Das 52-wöchige Warten hat sich für alle, die am frühen Dienstagabend vor Ort waren, mehr als gelohnt. Pop- und Rocksongs im typischen irisch Sound, und das ganze fast ohne elektronische Instrumente – kann man so das Publikum in Stimmung bringen? Jawohl, und wie. Der Ort des Geschehens wurde neben der Bürgermeister-Smidt-Gedächtniskirche aufgebaut, genau im Zentrum der Innenstadt. Dabei war der Band nicht nur das Publikum auf den bereitgestellten Sitzplätzen sicher. Viele Zuschauer unterbrachen ihre Einkäufe oder ihren Weg in den Feierabend, und genossen die gute Laune des Trios.

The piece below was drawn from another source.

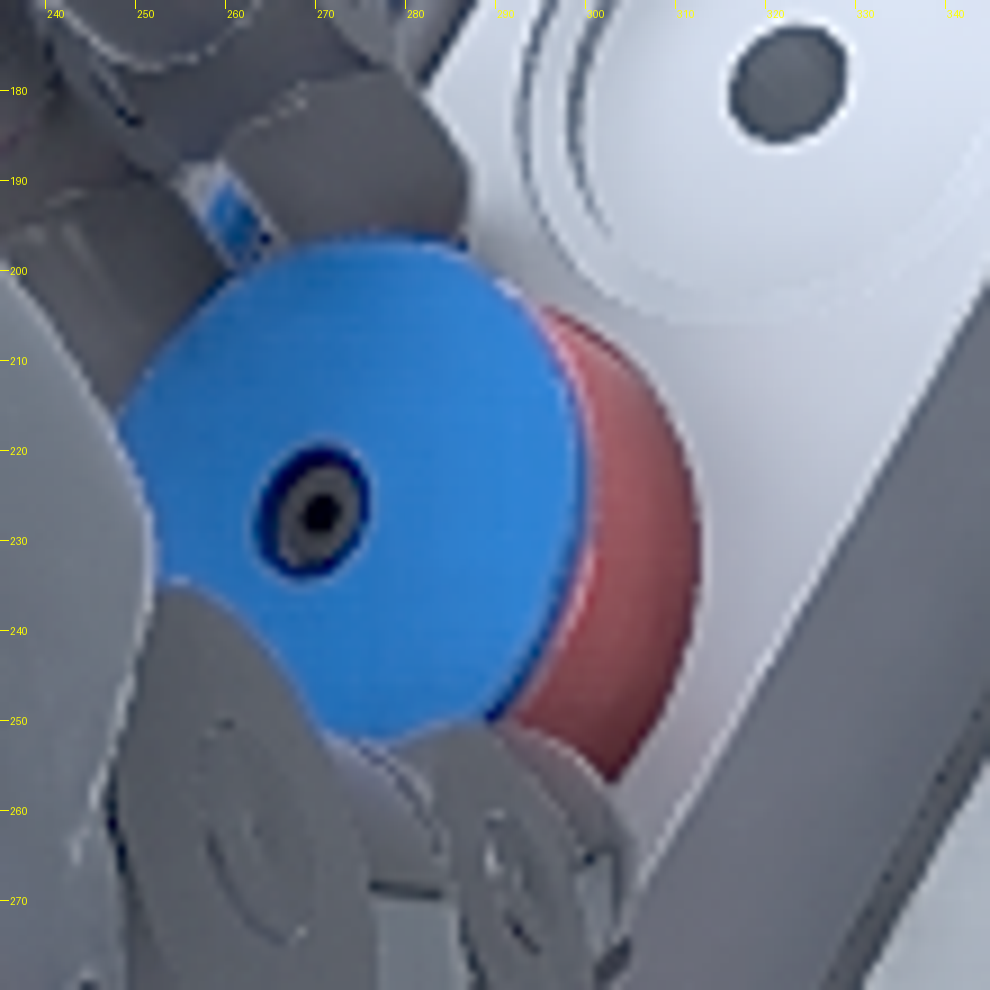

An der Bühne grenzt zudem ein Lokal, ein Eiscafe, einige Imbissbuden sowie ein länglicher Brunnen mit Sitzmöglichkeiten – kurzum; die Fans von Tone Fish dürften mehr geworden sein als ursprünglich gedacht.

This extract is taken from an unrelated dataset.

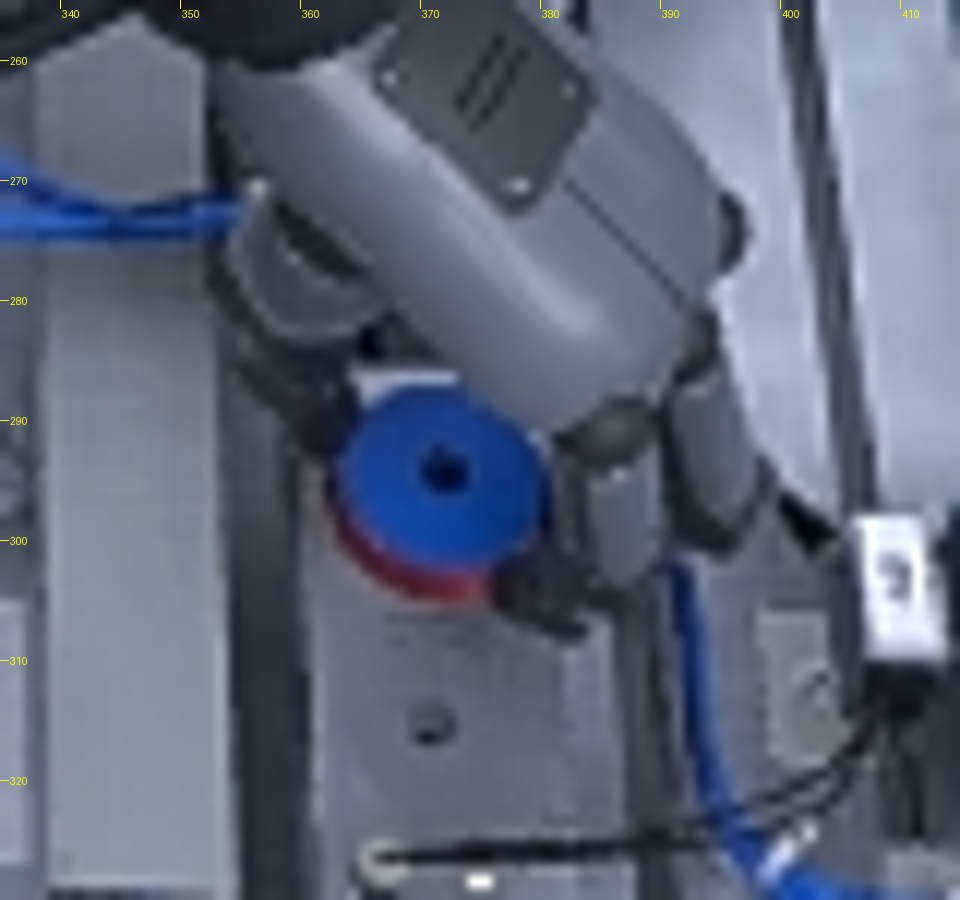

Musikalisch zeigten die Musiker ihre ganze Bandbreite, und machten auch deutlich, dass ihre Geschichten immer einen Bezug zu Irland und hin und wieder zu Schottland haben. In "The Lake Eyes" wird schon mal ein irisches Gedicht vertont, dass jeder Schüler Irlands bis weit über die Schulzeit auswendig kennen sollte. Melodramatisch wurde es in "Story Of the Stone", als man nicht nur an Onkel Gerds Ende auf Baltrum erinnerte, sondern auch daran, dass viele Grabsteine eine Geschichte erzählen. Gelungen war auch die Version von "Man Gave Names To All The Animals", einem Frühwerk von Bob Dylan.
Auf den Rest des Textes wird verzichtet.